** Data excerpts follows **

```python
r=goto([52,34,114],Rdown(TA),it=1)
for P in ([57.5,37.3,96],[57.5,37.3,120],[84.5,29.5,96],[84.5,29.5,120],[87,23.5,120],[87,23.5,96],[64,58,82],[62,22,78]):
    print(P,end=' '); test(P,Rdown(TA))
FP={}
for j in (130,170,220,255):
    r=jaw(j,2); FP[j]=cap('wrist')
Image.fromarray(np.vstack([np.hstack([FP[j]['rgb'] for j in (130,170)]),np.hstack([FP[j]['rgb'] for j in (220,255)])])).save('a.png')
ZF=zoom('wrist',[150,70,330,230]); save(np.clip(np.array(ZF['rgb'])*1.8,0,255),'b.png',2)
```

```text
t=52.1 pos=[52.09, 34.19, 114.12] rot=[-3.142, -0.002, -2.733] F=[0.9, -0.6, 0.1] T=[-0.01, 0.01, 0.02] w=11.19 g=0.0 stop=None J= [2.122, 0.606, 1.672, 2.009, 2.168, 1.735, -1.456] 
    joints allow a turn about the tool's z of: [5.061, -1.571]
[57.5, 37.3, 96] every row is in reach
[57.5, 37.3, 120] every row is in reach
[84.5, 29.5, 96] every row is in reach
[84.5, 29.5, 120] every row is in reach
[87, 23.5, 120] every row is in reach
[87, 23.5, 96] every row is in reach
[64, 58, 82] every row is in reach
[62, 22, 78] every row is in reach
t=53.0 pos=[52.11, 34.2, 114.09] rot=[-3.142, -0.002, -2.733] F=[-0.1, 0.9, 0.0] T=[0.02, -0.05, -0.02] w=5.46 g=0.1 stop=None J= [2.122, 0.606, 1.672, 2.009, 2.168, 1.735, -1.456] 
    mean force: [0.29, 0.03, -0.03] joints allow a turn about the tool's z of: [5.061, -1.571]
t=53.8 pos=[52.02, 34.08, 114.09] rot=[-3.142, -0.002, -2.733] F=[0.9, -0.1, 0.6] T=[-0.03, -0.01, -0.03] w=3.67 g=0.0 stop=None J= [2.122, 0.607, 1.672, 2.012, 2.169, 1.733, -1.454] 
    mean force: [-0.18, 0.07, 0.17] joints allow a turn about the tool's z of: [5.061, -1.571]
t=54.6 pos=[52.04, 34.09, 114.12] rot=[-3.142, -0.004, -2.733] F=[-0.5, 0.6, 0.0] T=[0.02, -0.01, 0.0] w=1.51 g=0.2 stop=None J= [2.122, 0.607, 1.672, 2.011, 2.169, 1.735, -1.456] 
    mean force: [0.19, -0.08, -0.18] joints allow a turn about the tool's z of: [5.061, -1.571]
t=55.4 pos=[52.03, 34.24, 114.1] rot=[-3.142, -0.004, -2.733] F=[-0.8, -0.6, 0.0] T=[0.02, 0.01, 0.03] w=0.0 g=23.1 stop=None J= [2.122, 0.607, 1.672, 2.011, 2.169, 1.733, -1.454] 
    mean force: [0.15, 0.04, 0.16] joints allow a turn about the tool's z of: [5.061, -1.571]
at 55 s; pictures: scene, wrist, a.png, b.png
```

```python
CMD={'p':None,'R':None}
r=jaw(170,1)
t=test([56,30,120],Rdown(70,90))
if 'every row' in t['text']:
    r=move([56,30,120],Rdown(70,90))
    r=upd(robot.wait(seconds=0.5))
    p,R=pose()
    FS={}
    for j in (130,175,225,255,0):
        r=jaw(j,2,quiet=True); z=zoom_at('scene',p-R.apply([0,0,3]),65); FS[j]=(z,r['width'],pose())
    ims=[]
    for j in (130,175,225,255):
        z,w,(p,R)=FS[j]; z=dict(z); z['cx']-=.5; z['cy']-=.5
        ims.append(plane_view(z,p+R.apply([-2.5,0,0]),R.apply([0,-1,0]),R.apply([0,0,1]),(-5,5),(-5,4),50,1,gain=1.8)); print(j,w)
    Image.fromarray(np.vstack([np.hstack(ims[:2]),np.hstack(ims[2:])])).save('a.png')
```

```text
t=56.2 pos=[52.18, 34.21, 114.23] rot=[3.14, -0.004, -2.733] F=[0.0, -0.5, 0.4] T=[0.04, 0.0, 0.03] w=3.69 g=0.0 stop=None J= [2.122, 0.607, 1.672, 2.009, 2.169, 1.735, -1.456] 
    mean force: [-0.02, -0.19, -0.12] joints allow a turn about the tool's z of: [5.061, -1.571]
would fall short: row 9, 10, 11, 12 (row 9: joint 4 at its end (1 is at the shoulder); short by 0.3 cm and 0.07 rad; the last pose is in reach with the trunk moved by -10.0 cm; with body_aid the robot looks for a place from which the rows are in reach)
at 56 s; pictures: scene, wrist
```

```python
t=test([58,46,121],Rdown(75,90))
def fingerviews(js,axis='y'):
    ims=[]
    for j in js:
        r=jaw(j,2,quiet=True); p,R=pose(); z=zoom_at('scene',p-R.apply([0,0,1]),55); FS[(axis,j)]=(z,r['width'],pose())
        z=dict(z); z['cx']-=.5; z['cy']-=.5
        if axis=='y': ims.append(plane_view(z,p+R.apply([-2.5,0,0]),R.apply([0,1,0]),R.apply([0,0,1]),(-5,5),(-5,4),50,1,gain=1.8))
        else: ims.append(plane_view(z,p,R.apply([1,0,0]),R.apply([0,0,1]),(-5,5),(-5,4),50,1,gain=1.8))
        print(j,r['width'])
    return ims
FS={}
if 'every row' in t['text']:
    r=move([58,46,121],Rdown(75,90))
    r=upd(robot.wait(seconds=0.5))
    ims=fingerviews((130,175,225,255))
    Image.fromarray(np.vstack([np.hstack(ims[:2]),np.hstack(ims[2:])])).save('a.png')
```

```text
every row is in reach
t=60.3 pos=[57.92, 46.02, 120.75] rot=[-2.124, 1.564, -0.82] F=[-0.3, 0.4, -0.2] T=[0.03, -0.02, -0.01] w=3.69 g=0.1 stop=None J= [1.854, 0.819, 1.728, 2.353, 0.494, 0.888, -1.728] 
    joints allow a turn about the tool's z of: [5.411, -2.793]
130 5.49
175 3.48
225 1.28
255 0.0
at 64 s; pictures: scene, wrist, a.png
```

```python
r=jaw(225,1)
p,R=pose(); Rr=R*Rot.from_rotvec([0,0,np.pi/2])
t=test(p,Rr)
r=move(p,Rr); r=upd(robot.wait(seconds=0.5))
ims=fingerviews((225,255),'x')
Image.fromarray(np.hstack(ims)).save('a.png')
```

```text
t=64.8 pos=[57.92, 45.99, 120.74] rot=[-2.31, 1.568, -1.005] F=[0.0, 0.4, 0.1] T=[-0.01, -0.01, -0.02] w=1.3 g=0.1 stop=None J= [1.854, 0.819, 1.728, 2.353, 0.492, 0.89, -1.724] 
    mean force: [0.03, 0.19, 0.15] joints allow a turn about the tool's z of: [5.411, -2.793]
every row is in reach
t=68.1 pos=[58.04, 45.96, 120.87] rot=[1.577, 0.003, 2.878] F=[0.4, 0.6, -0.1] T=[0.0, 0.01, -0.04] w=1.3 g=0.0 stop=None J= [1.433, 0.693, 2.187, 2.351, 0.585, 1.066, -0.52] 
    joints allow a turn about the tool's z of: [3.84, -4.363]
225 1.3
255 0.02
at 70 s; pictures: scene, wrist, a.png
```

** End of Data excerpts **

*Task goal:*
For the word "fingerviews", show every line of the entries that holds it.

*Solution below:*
def fingerviews(js,axis='y'):
    ims=fingerviews((130,175,225,255))
ims=fingerviews((225,255),'x')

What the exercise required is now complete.